Yoga saved my life. Not in a dramatic physical, damsel in distress, rescue mission sort of way, but in the slow and subtle way that allowed me to reconnect to my authentic self, to who I am at my core, to the me that had been buried in hopes of self-protection and attempts at dissipating the pain of what seemed to me to be more than my fair share of knee buckling, back breaking moments.
After years of just engaging in the "great workout" of a physical practice, and even having completed a general yoga teaching certification, my practice consisted solely of "exercises on a mat". To be clear, there's nothing wrong with that... most of us initially walk into yoga through the door marked physical, and whatever gets us on the mat, no matter the motivation, is a wonderful thing.
However, one Tuesday evening 8 or so years ago, I wandered into a group exercise studio at 7:15, fully prepared to take "Fitness Yoga" alongside the 79 other people (Yes. 79 Other People in Fitness Yoga!) who were filling the studio and spilling through the doors into the adjacent one.

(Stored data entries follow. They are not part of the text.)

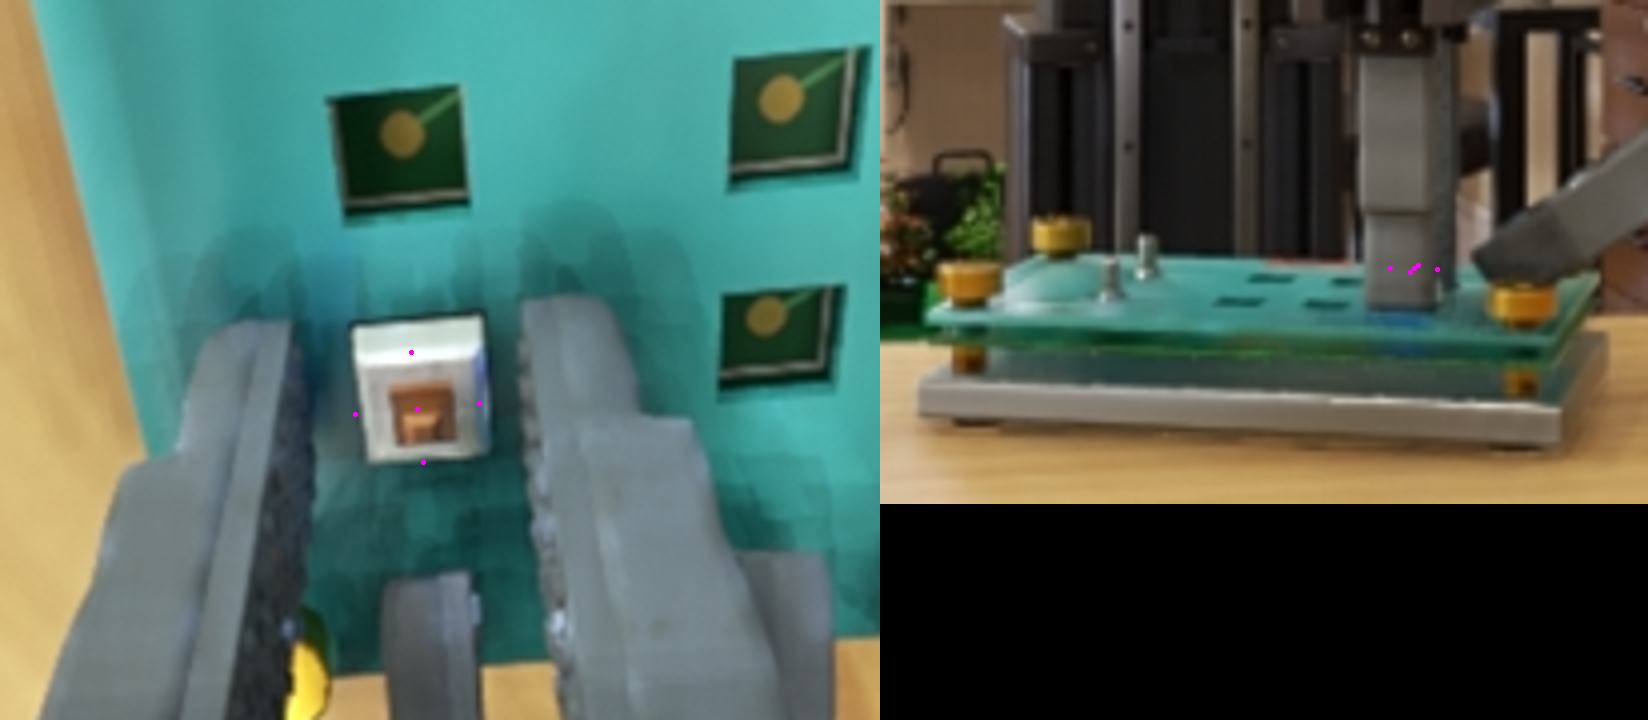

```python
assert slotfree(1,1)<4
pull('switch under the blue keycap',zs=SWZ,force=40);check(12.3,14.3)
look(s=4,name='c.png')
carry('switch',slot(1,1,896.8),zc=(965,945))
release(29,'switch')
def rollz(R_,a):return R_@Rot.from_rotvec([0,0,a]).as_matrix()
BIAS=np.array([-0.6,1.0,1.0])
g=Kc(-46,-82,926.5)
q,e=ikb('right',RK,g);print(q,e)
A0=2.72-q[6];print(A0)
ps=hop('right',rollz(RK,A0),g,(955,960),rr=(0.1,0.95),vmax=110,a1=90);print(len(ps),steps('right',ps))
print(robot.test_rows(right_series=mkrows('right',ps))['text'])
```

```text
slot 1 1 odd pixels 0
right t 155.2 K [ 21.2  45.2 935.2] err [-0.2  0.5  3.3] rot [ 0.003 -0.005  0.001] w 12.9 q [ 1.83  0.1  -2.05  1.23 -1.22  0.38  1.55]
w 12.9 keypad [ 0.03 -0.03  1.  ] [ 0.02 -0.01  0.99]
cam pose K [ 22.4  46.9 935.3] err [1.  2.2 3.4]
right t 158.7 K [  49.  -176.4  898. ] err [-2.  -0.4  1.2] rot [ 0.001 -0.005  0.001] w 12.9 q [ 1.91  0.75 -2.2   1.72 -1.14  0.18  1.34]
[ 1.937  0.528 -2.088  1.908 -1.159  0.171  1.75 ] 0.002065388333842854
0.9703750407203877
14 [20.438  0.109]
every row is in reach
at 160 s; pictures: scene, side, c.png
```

As class began, I knew within moments that something magical was happening. I knew that I had arrived in a sacred space where I was welcome to be the beautiful mess that I was, without judgment or expectation. And suddenly, right there in child's pose, I fully understood that there was so much more to yoga than I'd ever imagined.

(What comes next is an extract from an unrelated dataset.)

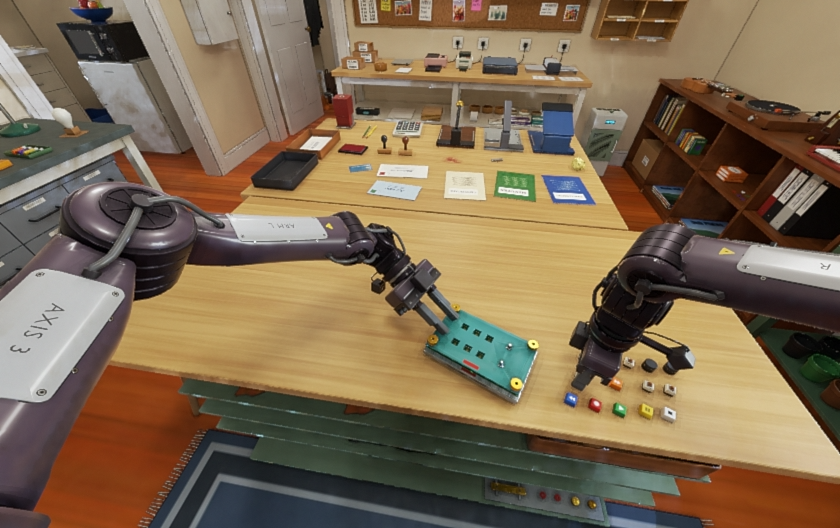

Things began to shift. I recognized that while on my mat, I was cultivating a deeper relationship with my mind, body and spirit. I realized that yoga goes far beyond the physical, and I sought ways to further develop and deepen my personal practice. The more I did, the more I started to see the positive changes taking place in other parts of my life, and I observed that what happened on my mat was often times reflective of what was happening off of it. I learned the art of holding on and letting go. I learned to be more equanimous, and realized that, as Lau Tzu suggested, when I owned my breath no one could steal my peace,
There came a day when my teacher suggested I go through her 200-hour training. I was both flattered and flabbergasted. While I was loving my yoga journey and grateful for the resulting groundedness I felt, my world was upside down, which, really, she already knew. I told her that, as a result of needing to pick up and glue back together the pieces of my life, it was not the right time. She looked me in the eye and said, “no... it is EXACTLY the right time.”
And.she.was.right.
Teacher training was a journey of self-discovery, an opportunity to burst wide open, to become vulnerable, to question fear and doubt instead of love and dreams, to soak in knowledge and, of course, share the gift of yoga with others. I loved the process enough to later do it again. And again.

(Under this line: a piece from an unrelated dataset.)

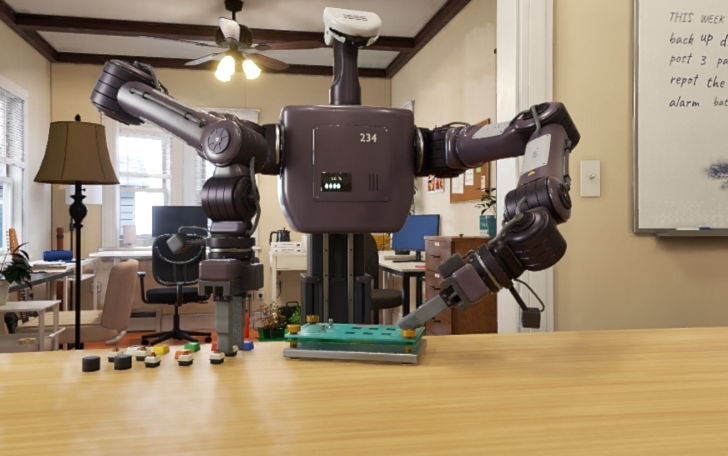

People often tell me they want to do teacher training but that “it is not the right time”. The truth is, there will never be a perfect time. Teacher training is a commitment, but it's a commitment to yourself, your authentic self. It takes time and energy. We all have enough of those things, but we don’t always allocate energy in the most effective ways, so time feels crunched. There will always be obstacles, challenges, and responsibilities. Injuries come and go. There will be highs and lows and ebbs and flows. No perfect time exists for anything, really, for we can "when/then" ourselves about anything and everything. What does exist, though, is our ability to prioritize that which we wish to prioritize, but often self-care, growth opportunities and learning experiences are placed on the back burner because we feel selfish about pursuing these sorts of things when other people “need” us. We must realize, though, that engaging in things that allow us to dig deeper into who we are or things that bring us joy, wonder, curiosity and growth should never be seen as self-indulgence but, rather, as self-preservation. And, ultimately, we can not serve from an empty cup.
So to all of you who say “it’s not the right time”… know that you are exactly where you are supposed to be. The time is now. Fill up your cup… then fill it again… and let others benefit from the overflow.